Ten Star Clues
Page 25
“Well, most of it wasn’t relevant to the simple question of whether Clinton Wells did or did not commit the second murder,” Bobby answered. “Nothing either need or should be said at a trial that isn’t strictly confined to the question of guilt or innocence in the one particular instance. The fact that Clinton had also shot the old earl was implicit in the evidence, but, strictly speaking, was irrelevant to the charge on which he was being tried. A man can only be hanged once, and once that one charge was proved there was no need to open another. The evidence was as strong as evidence could well be. There was Messrs. Blacklock’s office boy to identify the dead man as haying called at the office and as having left with Clinton Wells. There was evidence that he had accompanied him home. They were seen entering the forest together. Clinton Wells was seen leaving it alone. There was Martin’s evidence that he heard shots and the evidence of the farmer he was talking to at the time. Martin’s story that he found the automatic under the Charles the Second oak is confirmed by the traces of soil on it. There are the footprints to show Clinton Wells was actually on the spot earlier, there are half a dozen other points adding up to complete certainty. Clinton Wells had grown careless. I think he had no idea how closely he was being watched or that our suspicions were already pointing very strongly to him.”

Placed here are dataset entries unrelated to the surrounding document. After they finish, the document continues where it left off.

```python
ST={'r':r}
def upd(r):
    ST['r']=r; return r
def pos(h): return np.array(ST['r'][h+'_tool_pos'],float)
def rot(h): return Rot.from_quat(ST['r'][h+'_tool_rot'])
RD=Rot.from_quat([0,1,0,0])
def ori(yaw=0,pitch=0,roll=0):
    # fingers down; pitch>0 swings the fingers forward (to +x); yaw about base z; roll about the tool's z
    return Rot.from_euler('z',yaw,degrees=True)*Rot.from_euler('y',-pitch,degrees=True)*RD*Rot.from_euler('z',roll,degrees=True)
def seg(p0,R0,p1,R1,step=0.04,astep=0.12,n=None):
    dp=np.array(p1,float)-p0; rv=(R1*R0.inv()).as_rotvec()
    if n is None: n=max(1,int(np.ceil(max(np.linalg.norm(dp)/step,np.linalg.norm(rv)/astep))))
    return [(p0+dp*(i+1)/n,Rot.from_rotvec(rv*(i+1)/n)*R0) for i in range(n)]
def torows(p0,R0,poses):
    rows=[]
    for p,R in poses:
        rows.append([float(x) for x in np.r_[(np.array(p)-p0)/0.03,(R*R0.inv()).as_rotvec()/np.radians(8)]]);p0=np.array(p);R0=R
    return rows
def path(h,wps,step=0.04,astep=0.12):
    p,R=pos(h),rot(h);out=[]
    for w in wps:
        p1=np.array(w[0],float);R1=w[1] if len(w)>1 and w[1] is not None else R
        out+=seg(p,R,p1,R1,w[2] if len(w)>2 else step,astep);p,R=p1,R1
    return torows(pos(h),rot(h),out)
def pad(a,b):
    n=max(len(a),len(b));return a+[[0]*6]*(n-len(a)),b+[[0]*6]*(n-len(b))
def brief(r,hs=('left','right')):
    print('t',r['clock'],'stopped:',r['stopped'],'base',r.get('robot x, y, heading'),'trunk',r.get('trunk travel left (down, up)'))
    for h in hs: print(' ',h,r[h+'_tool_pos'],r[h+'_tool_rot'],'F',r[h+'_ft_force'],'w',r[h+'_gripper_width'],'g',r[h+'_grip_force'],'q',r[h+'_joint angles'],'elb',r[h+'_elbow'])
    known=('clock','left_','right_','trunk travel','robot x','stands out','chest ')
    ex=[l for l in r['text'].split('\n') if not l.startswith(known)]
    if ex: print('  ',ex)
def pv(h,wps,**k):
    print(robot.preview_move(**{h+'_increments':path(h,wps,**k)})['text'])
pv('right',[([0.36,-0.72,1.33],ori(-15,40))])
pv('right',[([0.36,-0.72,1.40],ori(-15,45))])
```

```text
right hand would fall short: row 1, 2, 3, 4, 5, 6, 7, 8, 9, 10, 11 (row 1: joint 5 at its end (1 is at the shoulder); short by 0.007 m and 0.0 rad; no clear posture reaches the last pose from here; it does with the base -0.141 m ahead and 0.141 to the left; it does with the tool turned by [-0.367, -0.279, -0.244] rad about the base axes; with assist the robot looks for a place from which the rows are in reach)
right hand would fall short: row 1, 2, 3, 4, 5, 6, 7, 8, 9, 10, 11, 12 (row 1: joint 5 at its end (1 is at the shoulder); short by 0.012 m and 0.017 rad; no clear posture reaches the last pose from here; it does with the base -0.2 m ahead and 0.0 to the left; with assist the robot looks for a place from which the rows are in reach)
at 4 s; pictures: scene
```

“I suppose it was through him that Ralph went off on that Glasgow visit that looked so suspicious?”
“Oh, yes. Ralph refused, or rather he thought he had refused, to take Clinton’s advice about not having his ‘show down’ with his great-uncle. Actually, of course, Clinton, while pretending to dissuade him, had been cunningly egging him on, just as he took every opportunity to talk to us about Ralph’s hot temper, so as to give an edge to our suspicions. But Ralph trusted him, felt he mustn’t neglect his advice a second time, and so when Clinton came along with his tale of someone staying at the Northern Lights Hotel, who could give proof of the claimant’s real identity, he went off obediently to see about it. So that no one should know, Clinton persuaded Ralph that secrecy was necessary, and that he must get off quietly without letting any one know why or where he had gone.”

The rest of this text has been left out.